My dear Readers,
Lesson #1: Do not pray for faith building experiences unless you want your life to be turned upside down, inside out and made into a football game for the angels. :-)

I have seriously not had any inspiration for weaving words together for an entire week. I wrote letters. You should see them. No. You shouldn't. They're dreadful. Lol! I simply have not been in the right frame of mind. The last post I wrote I mentioned that I had prayed for faith and my world had been shaken. Every small thing I had secretly feared; every ill belief I had about myself, my life and the people in it... was thrown into my face. And it didn't end there: I was forced to take them into my shaking, disbelieving hands and decipher the truth about myself, my loved ones and God.
When I wrote that last post, God was not finished with the situation yet. I thought things had settled down.
Not. Doors were slammed shut and others were flung wide open. I had to take some steps that frightened me but when I had stepped in faith, the wilted drought of the past was turned into beautiful alive spring. My world is green again.
The best things that happened? I discovered that Jesse is even more amazing than I had thought. (He never fails to make me laugh... as in the above picture. :-)) I cannot tell you how grateful I am for him and his presence in my life. Another great thing: I have healed so much in the past few months. I am more sure of why I exist. I am more sure of God's love for me. I am able to better serve... and receive.
Not first in the sequence of events but a very big part of them was the death of a friend of mine. He was 24 years old. He was cleaning his gun and accidentally shot himself in the chest. It hit the online community very hard. I can't imagine what his family must be going through. Please pray for them.
http://www.news-journal.com/news/local/article_7995c1cb-811c-5173-bbfd-f70eac24080b.html
Ben's death made me realize how much I take for granted. My family. My friends. Jesse. The fact that I can, speak, play music, read, write, watch movies... learn. Breathe. Live. I worry about the stupidest things. Honestly! And this... well, it made me sit back and think about everything. What is important?

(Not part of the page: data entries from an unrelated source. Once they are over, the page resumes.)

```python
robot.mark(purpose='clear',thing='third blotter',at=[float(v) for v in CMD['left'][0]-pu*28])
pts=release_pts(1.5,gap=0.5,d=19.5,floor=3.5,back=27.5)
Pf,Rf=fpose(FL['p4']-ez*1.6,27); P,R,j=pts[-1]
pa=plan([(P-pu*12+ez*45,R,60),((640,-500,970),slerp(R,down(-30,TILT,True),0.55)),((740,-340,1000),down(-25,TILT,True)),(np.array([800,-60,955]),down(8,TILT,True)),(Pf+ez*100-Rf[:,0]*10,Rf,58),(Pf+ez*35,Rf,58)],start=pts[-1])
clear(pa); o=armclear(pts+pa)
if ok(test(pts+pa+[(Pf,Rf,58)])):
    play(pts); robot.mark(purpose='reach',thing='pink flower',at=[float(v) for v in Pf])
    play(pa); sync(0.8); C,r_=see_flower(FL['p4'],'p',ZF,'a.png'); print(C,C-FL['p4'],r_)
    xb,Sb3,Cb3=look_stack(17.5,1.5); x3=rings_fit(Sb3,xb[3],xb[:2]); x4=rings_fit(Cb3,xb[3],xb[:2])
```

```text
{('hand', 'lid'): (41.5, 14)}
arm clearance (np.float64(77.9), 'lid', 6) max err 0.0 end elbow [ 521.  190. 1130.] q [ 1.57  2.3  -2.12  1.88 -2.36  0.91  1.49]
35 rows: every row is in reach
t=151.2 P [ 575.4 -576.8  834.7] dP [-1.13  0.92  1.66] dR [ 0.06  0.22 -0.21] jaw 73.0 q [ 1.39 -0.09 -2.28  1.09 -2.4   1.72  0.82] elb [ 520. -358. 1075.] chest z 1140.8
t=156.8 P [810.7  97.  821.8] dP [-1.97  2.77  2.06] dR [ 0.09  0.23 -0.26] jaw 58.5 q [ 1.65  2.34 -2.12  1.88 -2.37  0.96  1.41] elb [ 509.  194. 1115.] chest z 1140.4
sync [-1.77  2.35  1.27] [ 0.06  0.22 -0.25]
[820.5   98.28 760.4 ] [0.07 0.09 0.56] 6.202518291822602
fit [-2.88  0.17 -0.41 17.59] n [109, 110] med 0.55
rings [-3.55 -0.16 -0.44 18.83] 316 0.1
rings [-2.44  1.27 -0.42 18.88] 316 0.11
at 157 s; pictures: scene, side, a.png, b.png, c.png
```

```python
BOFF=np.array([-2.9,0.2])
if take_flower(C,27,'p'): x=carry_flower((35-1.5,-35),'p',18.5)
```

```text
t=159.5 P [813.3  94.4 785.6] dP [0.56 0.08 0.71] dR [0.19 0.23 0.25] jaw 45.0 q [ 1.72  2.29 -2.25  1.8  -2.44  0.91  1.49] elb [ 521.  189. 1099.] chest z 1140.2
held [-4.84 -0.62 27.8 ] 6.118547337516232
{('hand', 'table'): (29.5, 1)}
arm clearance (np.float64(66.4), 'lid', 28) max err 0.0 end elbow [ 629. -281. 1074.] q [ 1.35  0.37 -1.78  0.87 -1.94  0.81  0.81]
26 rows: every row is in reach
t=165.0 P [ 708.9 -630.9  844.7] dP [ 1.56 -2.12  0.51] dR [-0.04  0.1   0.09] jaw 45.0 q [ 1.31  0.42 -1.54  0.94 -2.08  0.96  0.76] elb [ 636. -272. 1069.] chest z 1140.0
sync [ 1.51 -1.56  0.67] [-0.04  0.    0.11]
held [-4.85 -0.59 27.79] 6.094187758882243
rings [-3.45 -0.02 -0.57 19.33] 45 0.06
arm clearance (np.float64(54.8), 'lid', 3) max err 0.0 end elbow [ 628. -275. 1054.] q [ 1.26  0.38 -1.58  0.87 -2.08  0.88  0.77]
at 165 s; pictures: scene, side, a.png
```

Next step in plan: I quit my DQ job. As much as I loved making the cakes and working creatively, the situation suddenly (and I mean, very suddenly) was not a healthy one. Michele advised me to move on and I did. I was scared. As usual. (Change!) But, once again, God's leading also became very clear and I knew in the very depths of my heart that it was time. And yes, you'd better believe that I will miss doing cakes. I really loved doing that. :-)
However, guess what? Another business in town hired me. I was called yesterday and my new job begins in a week and a half or so. I am truly excited. :-) It's at a Pharmasave and it's right on Main Street. I have become friends with the owner over the past few months as her daughter is in piano lessons. It's so nice to be able to enter a workforce on the strength of my own merit instead of accepting a favor from someone. (That being said, accepting favors have their own special place too.)
And THIS is what Jesse and I made for Valentine's Day. Michele made steak, potatoes and salad. Over all, it was a delightful meal. :-)
Mom's cheesecake recipe... drizzled chocolate chips, fresh raspberries and Lindt Dark Chocolate hearts... Does it get any better?!
And it's time for me to get on with my day. Oh yes! One more thing. Wedding plans are slowly taking shape. The official date is September 10th. I am working on guest lists and details and colors and who I want to be involved and who is going to be involved... wow. I love this. ;-)
Ya'll have an awesome day, wherever you are! Is anything new happening in your lives? What have you been watching lately? Reading? Writing? Planning?